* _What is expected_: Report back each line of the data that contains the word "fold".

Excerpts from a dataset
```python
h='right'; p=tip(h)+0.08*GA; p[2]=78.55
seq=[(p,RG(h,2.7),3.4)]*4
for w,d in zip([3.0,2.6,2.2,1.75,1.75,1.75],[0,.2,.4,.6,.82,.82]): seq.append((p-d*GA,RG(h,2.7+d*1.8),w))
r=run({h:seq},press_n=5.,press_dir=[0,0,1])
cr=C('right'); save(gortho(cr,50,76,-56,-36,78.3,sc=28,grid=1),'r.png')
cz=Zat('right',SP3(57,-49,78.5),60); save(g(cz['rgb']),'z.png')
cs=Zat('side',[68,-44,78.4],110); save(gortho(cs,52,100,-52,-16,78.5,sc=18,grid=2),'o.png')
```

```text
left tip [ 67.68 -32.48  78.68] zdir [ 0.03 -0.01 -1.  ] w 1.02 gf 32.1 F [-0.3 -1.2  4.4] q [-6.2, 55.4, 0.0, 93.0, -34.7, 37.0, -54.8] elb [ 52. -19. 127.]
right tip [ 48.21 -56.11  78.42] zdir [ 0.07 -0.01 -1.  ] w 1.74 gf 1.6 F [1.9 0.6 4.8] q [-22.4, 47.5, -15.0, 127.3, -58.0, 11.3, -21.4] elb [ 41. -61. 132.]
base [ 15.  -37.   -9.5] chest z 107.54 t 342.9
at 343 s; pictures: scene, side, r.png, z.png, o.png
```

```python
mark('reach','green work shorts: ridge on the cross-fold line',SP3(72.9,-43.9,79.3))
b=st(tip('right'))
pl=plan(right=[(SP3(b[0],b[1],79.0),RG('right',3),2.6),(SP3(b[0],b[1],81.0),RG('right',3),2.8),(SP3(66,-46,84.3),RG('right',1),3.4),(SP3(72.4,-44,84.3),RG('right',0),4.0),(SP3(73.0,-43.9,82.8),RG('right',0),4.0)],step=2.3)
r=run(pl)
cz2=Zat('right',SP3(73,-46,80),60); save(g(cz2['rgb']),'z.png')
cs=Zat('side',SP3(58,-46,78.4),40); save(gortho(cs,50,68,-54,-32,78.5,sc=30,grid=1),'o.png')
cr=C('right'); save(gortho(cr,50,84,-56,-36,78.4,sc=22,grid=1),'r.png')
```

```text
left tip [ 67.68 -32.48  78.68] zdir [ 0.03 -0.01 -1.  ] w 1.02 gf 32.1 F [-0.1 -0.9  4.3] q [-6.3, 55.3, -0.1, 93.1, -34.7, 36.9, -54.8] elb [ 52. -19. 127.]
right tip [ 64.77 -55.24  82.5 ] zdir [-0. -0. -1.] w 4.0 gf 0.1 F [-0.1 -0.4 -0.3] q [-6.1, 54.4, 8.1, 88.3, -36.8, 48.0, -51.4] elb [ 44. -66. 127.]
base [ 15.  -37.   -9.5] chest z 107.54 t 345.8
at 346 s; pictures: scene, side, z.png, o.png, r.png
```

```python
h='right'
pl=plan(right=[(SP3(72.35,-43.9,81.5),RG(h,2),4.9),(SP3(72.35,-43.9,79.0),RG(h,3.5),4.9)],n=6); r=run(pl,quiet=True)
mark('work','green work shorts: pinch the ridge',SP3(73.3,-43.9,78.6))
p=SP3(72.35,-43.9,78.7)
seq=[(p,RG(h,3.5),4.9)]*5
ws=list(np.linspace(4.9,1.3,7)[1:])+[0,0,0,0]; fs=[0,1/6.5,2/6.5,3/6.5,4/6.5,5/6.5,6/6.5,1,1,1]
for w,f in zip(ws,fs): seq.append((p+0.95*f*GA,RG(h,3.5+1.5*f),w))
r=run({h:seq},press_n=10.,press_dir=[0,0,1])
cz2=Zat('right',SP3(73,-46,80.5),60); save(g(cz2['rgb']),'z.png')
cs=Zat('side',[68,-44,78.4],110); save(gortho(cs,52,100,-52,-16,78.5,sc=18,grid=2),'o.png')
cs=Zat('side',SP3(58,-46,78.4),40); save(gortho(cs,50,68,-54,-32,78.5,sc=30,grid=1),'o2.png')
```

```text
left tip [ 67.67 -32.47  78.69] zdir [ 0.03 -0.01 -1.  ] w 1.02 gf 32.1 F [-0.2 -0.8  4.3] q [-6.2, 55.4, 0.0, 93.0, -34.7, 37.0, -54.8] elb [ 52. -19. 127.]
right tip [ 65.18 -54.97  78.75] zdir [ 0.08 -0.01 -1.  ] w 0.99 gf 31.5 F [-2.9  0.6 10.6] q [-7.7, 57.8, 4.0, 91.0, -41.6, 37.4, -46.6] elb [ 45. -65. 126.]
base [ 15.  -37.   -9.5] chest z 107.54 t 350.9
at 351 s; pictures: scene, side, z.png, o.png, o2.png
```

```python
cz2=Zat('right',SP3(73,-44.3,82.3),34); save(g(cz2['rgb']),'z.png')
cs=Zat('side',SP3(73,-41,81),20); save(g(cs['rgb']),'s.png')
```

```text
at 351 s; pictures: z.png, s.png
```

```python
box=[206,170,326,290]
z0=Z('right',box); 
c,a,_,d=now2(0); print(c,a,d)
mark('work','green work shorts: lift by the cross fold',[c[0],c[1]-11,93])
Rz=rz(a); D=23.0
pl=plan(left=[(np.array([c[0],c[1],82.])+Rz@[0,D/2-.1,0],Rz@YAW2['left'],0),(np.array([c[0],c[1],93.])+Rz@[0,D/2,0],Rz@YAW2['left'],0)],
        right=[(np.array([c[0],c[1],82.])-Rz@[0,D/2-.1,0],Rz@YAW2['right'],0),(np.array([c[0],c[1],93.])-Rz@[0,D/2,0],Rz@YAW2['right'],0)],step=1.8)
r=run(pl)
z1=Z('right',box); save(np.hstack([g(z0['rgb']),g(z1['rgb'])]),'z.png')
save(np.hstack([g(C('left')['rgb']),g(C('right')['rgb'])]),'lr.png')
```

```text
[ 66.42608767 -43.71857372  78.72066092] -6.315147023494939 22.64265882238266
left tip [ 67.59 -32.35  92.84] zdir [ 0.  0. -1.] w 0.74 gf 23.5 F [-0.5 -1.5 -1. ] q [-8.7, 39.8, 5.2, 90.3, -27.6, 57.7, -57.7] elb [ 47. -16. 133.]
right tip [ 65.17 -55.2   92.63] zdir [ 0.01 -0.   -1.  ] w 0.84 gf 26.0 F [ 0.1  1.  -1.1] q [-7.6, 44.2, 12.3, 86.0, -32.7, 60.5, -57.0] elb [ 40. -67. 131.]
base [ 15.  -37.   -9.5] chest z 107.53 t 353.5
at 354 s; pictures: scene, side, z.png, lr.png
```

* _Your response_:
mark('reach','green work shorts: ridge on the cross-fold line',SP3(72.9,-43.9,79.3))
mark('work','green work shorts: lift by the cross fold',[c[0],c[1]-11,93])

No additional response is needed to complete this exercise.